The two eyewitnesses connecting him to the crime—who were both under the age of fifteen at the time—have since recanted.  Similar to Williams’s case, Gore filed a motion to toss Dunn’s conviction under the 2021 state law.  Judge Jason Sengheiser agreed with Gore’s view of the case earlier this summer, concluding that “in light of new evidence, no juror, acting reasonably, would have voted to find Dunn guilty,” and ordered Dunn’s release.

Dunn was getting ready to walk out of prison late last month when a challenge from Bailey stopped his release.  As Dunn’s wife put it to The Washington Post, “He was literally fifty feet from freedom.”  Dunn had to wait another week until the state supreme court ruled that Bailey didn’t have the authority to hold him.

Bailey also fought to keep Sandra Hemme in prison this summer after the courts overturned her murder conviction, forty-three years into a life sentence.  There was no evidence linking Hemme to the crime aside from a confession that she offered while heavily sedated and in a “malleable mental state,” according to the judge who reviewed and tossed her conviction.

Joseph Amrine is another victim who spent nearly a third of his life in prison condemned to die before the state’s case against him began to evaporate.  In 2001, prosecutors under then Missouri Attorney General Jay Nixon pushed for an execution date anyway, arguing two years later before the state’s Supreme Court that Amrine had already tried and failed proving his innocence through lower courts.

In one exchange, Justice Laura Denvir Stith asked Assistant Attorney General Frank Jung, “Are you suggesting.....even if we find that Mr.

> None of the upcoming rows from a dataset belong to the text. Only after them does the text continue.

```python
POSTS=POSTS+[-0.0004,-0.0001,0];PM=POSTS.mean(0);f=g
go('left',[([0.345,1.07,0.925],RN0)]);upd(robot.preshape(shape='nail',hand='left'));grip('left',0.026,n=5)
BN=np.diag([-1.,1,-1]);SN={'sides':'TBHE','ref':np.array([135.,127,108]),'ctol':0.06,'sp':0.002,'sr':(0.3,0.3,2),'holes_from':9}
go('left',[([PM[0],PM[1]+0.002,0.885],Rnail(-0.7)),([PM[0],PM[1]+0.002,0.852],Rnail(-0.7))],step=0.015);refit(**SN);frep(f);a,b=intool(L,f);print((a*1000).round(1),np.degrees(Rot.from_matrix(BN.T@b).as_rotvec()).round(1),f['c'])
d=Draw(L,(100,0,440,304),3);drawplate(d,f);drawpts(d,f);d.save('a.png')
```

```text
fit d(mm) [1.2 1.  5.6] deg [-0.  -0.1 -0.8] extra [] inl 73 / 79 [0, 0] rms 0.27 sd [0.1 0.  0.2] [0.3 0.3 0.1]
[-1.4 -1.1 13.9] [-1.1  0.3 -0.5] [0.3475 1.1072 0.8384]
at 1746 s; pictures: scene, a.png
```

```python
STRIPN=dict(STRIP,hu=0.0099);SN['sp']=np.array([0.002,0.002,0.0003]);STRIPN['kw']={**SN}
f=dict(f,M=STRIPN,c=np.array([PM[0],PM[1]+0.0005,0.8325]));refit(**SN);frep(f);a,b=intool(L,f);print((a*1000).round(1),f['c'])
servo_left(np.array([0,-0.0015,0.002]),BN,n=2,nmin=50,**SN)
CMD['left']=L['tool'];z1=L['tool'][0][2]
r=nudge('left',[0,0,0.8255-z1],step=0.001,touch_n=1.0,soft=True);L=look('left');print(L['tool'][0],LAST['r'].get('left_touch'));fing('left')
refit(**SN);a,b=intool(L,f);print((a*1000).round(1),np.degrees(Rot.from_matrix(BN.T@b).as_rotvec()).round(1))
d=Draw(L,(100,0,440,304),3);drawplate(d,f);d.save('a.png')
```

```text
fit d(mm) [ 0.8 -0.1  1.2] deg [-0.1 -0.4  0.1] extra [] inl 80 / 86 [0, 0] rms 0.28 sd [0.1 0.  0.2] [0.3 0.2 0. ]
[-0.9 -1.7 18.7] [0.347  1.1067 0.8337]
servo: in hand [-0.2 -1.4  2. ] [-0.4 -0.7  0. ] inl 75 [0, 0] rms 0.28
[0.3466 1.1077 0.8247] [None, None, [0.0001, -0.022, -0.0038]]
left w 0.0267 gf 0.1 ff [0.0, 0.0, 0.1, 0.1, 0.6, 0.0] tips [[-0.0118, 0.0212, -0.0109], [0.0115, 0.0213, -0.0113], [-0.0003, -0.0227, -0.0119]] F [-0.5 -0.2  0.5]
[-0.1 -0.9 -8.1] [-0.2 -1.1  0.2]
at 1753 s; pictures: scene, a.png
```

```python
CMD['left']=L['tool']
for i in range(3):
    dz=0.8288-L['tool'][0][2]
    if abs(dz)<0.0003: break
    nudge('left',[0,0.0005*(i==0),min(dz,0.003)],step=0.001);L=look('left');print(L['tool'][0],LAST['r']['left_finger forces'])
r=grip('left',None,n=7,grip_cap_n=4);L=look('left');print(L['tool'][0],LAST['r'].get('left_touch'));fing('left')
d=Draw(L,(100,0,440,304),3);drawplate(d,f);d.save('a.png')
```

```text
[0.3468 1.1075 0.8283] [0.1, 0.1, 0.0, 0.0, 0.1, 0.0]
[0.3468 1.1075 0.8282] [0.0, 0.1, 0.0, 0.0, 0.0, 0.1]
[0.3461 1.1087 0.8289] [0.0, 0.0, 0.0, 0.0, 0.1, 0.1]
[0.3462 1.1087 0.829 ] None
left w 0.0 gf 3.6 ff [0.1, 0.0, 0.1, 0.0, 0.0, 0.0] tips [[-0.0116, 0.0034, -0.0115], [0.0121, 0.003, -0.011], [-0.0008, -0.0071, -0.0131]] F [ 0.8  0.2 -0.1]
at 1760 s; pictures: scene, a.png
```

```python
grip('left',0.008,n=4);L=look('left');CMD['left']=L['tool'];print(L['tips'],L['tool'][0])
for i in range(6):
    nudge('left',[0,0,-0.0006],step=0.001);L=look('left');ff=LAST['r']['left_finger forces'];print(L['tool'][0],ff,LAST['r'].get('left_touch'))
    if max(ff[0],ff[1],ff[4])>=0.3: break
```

Amrine is actually innocent, he should be executed?”

“That is correct, your honor,” Jung said.  Amrine was eventually exonerated and freed.

This post focused on just a handful of criminals—the real ones who fought to keep innocent people in prison and, in at least once instance, to murder someone—in California and Missouri.  However, the number of such instances of nefarious conduct by similar so-called humans could fill entire volumes, if not entire library bookshelves.  No doubt remains that Satan has an extra-special place reserved especially for them.